The physical properties of the extracellular environment such as matrix composition and mechanics are key factors that determine cancer cell behavior.1,2 Stiffening matrix is a result of a complex multidirectional interplay between stromal cells such as cancer- associated fibroblasts (CAF), infiltrating immune cells, and cancer cells.

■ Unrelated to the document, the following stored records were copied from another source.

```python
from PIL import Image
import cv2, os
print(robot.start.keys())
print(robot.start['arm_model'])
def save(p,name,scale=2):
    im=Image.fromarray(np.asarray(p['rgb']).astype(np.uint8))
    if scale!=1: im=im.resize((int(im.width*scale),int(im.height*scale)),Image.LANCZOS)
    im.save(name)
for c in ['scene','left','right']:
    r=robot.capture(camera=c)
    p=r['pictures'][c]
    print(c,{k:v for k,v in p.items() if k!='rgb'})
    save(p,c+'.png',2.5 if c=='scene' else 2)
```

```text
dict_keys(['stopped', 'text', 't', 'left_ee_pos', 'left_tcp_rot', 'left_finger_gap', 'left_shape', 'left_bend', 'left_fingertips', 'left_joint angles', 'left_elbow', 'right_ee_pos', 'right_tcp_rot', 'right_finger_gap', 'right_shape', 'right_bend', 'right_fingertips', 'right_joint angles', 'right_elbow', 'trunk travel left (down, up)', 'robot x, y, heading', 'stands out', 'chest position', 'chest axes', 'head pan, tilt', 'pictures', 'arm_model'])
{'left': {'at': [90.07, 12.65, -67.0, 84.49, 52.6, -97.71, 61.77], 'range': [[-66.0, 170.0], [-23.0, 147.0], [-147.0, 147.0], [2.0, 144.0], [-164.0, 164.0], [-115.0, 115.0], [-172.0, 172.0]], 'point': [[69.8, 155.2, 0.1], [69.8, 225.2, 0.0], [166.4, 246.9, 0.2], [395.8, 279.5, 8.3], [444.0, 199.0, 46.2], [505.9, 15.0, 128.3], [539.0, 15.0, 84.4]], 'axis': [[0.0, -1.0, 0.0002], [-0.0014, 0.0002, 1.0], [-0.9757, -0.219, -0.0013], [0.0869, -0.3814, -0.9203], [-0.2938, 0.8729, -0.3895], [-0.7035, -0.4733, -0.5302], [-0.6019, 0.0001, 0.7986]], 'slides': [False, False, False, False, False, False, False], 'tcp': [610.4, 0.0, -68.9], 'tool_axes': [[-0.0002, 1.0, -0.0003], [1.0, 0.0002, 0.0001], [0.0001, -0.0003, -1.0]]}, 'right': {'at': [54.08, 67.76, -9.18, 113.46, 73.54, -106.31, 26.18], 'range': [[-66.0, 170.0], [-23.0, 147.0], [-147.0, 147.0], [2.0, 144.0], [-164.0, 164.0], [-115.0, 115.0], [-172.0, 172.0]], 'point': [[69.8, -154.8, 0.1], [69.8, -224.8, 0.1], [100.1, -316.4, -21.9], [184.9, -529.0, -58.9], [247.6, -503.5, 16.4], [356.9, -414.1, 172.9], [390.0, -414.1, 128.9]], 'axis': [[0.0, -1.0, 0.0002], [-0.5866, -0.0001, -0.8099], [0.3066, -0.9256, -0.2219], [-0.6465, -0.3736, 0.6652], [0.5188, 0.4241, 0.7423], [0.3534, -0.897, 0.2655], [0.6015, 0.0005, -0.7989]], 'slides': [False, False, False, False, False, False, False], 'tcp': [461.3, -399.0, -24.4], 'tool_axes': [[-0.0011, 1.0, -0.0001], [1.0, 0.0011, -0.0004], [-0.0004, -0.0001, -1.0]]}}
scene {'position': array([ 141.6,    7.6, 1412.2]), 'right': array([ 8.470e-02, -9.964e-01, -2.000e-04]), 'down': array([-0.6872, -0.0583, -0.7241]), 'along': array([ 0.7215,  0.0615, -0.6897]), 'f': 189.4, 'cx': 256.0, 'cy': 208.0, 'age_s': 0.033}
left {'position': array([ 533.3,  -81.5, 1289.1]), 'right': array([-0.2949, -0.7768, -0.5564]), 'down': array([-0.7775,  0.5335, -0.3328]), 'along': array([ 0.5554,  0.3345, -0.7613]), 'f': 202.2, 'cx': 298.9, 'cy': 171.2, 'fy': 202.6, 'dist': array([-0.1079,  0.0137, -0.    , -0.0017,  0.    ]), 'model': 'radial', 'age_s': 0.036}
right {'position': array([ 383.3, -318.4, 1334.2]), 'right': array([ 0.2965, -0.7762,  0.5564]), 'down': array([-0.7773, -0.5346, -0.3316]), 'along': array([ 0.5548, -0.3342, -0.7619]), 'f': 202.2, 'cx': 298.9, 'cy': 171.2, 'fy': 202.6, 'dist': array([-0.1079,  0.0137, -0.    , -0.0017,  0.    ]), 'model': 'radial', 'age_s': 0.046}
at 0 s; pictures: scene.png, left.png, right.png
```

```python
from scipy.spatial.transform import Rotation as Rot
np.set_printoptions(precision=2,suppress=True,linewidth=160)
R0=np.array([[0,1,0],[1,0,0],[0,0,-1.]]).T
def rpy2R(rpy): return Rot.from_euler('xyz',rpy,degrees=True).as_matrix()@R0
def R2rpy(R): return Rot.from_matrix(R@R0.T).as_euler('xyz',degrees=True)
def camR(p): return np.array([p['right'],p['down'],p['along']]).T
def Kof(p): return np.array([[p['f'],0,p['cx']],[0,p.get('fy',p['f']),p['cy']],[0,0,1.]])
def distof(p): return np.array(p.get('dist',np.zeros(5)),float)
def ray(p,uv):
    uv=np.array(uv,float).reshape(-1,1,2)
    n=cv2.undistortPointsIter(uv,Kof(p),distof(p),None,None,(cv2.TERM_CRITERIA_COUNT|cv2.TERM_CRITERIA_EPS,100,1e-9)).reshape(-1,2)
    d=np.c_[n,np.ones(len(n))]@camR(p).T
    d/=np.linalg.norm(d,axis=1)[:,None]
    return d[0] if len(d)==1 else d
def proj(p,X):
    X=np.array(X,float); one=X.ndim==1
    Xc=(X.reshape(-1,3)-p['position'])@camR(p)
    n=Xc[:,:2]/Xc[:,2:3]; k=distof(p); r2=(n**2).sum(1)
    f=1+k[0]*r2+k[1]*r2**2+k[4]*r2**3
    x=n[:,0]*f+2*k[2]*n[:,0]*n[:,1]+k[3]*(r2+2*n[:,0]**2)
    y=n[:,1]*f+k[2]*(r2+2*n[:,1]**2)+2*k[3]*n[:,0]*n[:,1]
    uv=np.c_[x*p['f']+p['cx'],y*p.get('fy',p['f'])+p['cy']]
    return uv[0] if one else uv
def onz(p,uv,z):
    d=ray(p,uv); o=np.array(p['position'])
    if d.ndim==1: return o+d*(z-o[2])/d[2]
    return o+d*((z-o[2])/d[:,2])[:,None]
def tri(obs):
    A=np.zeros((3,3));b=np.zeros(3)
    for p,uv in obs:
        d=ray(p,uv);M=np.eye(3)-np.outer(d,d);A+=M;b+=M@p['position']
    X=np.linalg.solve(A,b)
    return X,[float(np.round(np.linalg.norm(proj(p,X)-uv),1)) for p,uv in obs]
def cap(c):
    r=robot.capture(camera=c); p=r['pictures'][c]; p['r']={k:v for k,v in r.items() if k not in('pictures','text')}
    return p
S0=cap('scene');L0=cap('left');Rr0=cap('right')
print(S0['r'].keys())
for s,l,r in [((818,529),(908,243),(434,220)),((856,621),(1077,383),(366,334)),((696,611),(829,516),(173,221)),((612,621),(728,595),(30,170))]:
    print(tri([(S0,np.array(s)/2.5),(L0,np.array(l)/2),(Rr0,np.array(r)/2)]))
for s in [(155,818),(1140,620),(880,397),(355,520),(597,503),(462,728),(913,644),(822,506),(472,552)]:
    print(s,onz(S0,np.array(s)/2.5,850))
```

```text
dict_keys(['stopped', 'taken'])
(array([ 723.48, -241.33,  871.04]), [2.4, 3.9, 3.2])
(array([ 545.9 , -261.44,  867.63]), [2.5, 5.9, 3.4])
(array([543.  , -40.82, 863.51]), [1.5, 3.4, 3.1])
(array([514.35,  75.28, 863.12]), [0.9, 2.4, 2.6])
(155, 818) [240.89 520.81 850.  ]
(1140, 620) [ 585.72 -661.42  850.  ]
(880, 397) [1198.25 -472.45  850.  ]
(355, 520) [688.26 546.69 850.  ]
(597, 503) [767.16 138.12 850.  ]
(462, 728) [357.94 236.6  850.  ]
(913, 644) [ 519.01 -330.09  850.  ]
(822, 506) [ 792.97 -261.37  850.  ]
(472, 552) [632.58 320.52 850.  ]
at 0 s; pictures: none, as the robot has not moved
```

Fiber realignment and strain stiffening enable cancer cells to contract and break basement membranes, withdraw adhesions, and form invadosomes.3 Cells can “sense” their environment, and respond by complex mechanotransductive pathways.4 Extracellular physical signals are known to affect integrin subunit assembly and the recruitment of several cellular constituents such as focal adhesion kinase and associated Src, eventually leading to an increasing number and activity of invadosomes. Downstream activation of the RhoA GTPase ultimately controls actin cytoskeletal dynamics and invadopodia formation. Its effector, ROCK, is able to further increase matrix stiffness via a β-catenin–mediated transcriptional program. Matrix cross-linking also has a significant role in rigidity, and it was shown that the combined inhibition of lysyl oxidase 2 (LOXL2) and the transforming growth factor β receptor I had a potent inhibitory effect on collagen accumulation, softening the matrix.5
The mechanical environment of tumor cells can strongly influence the response to chemotherapy or radiation therapy, and clinical outcomes. Integrin β 1/focal adhesion kinase activation was central to hepatocyte growth factor- dependent ERK, AKT, STAT3, and cyclin D1 signals linking matrix stiffness to increased proliferative responses and chemoresistance.6 Changes in stiffness were observed to induce β 1-integrin–dependent transcriptional programs that activate migration and angiogenesis-related genes. These signatures were correlated with worse survival in 9 different tumor types.7 The matrix architecture and the mode of fiber alignment could also have an impact on out- comes. In a recent study, perpendicular fiber alignment (tumor-associated collagen signature-3) was a predictor of overall survival in breast cancer.8
CAFs are key to controlling matrix deposition and dynamics. CAFs can elicit signals that align the fibronectin matrix, allowing the directional migration of cancer cells, and aligned fibronectin is a prominent feature of invasion sites in prostate and pancreatic carcinomas.9 CAFs also produce an aberrant matrix, enabling invasion, with an increase in collagens IV, VI, VII, X, decorin, and laminin subunits.10,11
Thus, the question as to how CAFs become activated in the tumor environment is very relevant. In the liver, a common site of hematogenous metastases, hepatic stellate cells (HSCs) are thought to give rise to smooth muscle a-actin–positive CAFs. How does the stiffening matrix during metastatic invasion in the liver enable trans- differentiation of quiescent HSC into CAF/MF phenotypes?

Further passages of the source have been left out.